Tuesday, August 31, 2010

Graham Crackers


Fact: Bears love graham crackers. "Bears don't love graham crackers", you say, "They love honey. And wearing red shirts that barely cover their little bear bellies. And stealing picnic baskets." Be that as it may, bears also love graham crackers, and because I love bears, I love graham crackers. Could it be how perfectly crisp and crunchy they are? Or, their mild sweetness? Or, the fact that they are the bookends of a s'more? Maybe. Either way, I found this recipe a few months ago on Lottie + Doof (via Nancy Silverman) and made these for my mom's birthday with some salted caramel ice cream. They were so delicious i've made them a few times since, but i've yet had the time to photograph the process properly, so, I set aside this afternoon to capture graham cracker making in all it's glory. Unfortunately, even though I was anal enough to break out my ruler when cutting these guys out, somehow, I lost track of time when they were in the oven. Truth be told, I broke the cardinal rule of baking and walked out of the room in their last 7 minutes of baking. You can't smell them burning if you aren't in the room. Don't cry little bear, there are still enough to share. Try the recipe at the bottom, this is one of the few recipes i'll guarantee 100% satisfaction from.

straight edge


Yum, extra crispy.


Graham Crackers

  • 2 1/2 cups plus 2 tablespoons unbleached pastry flour or unbleached all-purpose flour
  • 1 cup dark brown sugar, lightly packed
  • 1 teaspoon baking soda
  • 3/4 teaspoon kosher salt
  • 7 tablespoons (3 1/2 ounces) unsalted butter, cut into 1-inch cubes and frozen
  • 1/3 cup mild-flavored honey, such as clover
  • 5 tablespoons whole milk
  • 2 tablespoons pure vanilla extract

For Topping:

  • 3 tablespoons granulated sugar
  • 1 teaspoon ground cinnamon

In the bowl of a food processor fitted with the steel blade or in the bowl of an electric mixer fitted with the paddle attachment, combine the flour, brown sugar, baking soda, and salt. Pulse or mix on low to incorporate. Add the butter and pulse on and off on and off, or mix on low, until the mixture is the consistency of a coarse meal.

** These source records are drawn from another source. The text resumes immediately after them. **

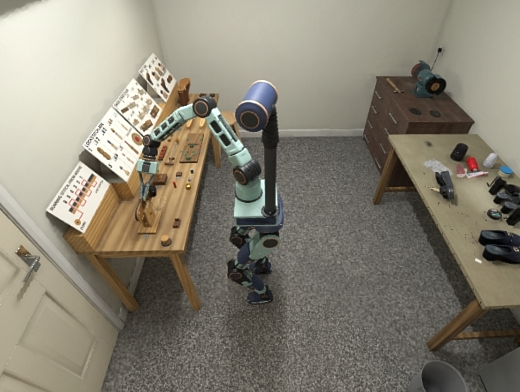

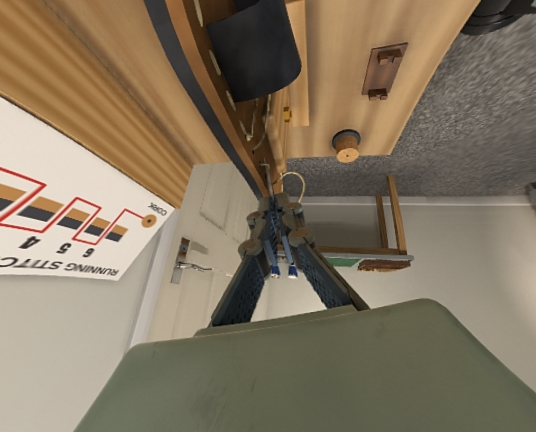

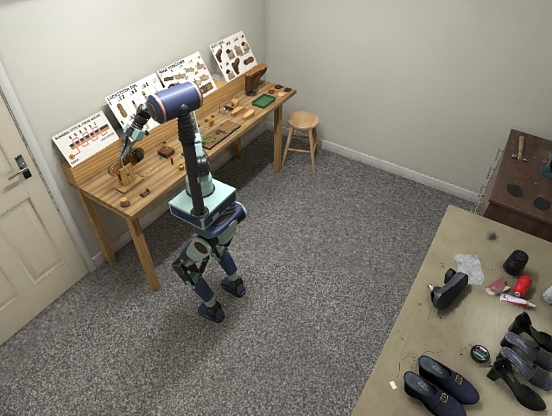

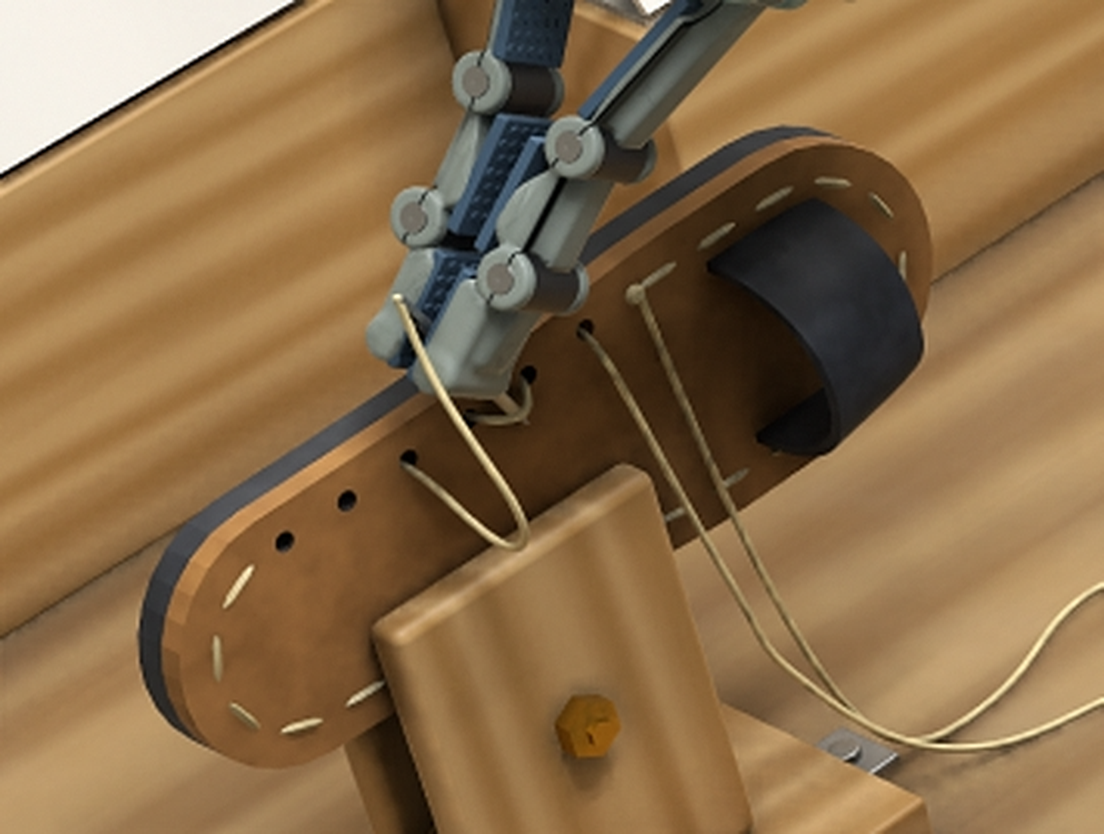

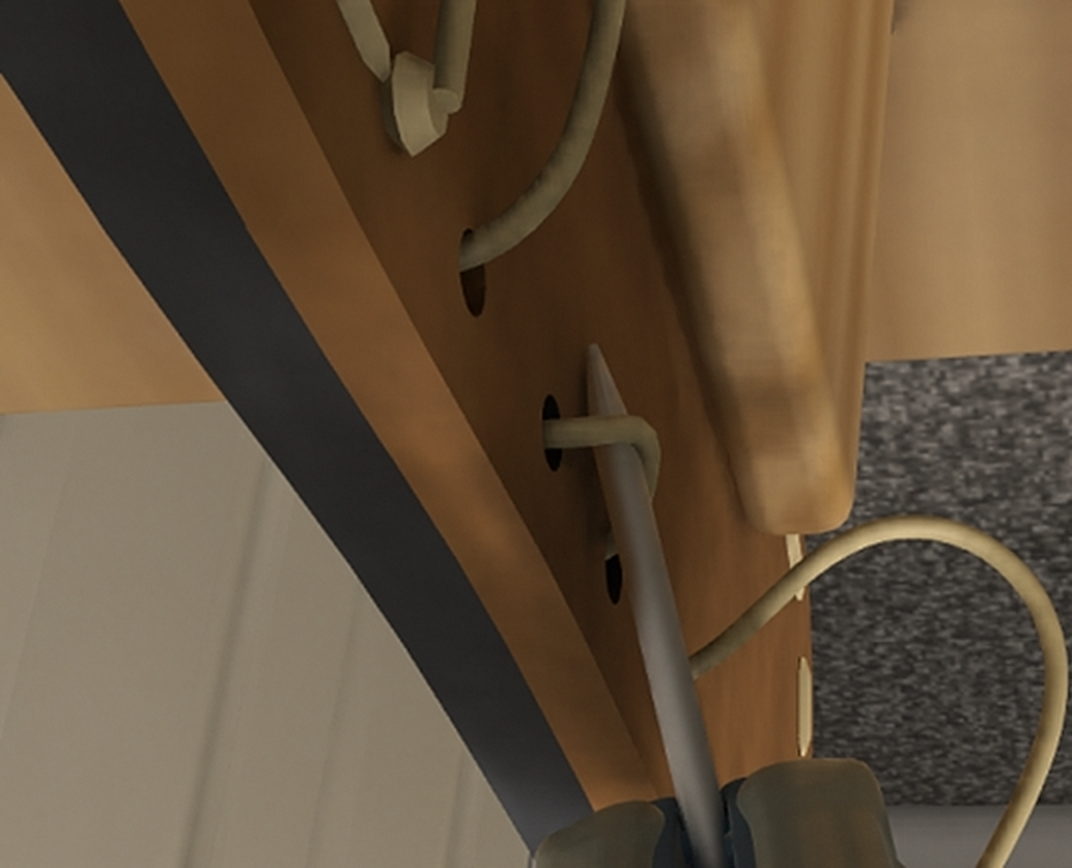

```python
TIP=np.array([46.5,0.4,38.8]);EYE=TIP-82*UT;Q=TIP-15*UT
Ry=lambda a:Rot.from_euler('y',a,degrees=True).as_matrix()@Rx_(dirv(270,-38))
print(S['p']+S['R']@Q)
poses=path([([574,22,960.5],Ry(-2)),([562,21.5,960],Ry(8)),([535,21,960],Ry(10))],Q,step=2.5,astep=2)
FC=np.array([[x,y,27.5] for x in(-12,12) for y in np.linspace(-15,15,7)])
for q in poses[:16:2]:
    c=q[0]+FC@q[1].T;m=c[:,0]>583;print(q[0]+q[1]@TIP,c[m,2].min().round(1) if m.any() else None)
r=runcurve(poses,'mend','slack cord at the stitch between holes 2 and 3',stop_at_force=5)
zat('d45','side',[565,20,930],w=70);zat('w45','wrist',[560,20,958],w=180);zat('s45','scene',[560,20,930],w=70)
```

In a small bowl, whisk together the honey, milk, and vanilla extract. Add to the flour mixture and pulse on and off a few times or mix on low until the dough barely comes together. It will be very soft and sticky.

Turn the dough out onto a lightly floured work surface and pat the dough into a rectangle about 1 inch thick. Wrap in plastic and chill until firm, about 2 hours or overnight.

To prepare the topping: In a small bowl, combine the sugar and cinnamon, and set aside.

Divide the dough in half and return one half to the refrigerator. Sift an even layer of flour onto the work surface and roll the dough into a long rectangle about 1/8 inch thick. The dough will be sticky, so flour as necessary. Trim the edges of the rectangle to 4 inches wide. Working with the shorter side of the rectangle parallel to the work surface, cut the strip every 4 1/2 inches to make 4 crackers, or cut into whatever size/shape you prefer. Gather the scraps together and set aside. Place the crackers on one or two parchment-lined baking sheets and sprinkle with the topping. Chill until firm, about 30 to 45 minutes. Repeat with the second batch of dough.

Adjust the oven rack to the upper and lower positions and preheat the oven to 350° F.

Gather the scraps together into a ball, chill until firm, and re-roll. Dust the surface with more flour and roll out the dough to get two or three more crackers.

Mark a vertical line down the middle of each cracker, being careful not to cut through the dough. Using a wooden skewer, prick the dough to form two dotted rows about 1/2 inch for each side of the dividing line.

Bake for 20-25 minutes, until browned and slightly firm to the tough, rotating the sheets halfway through to ensure even baking.

**note: I've made this dough a week or so in advance and frozen it until I have the time to roll it out and slice it up and i've seen no adverse affects.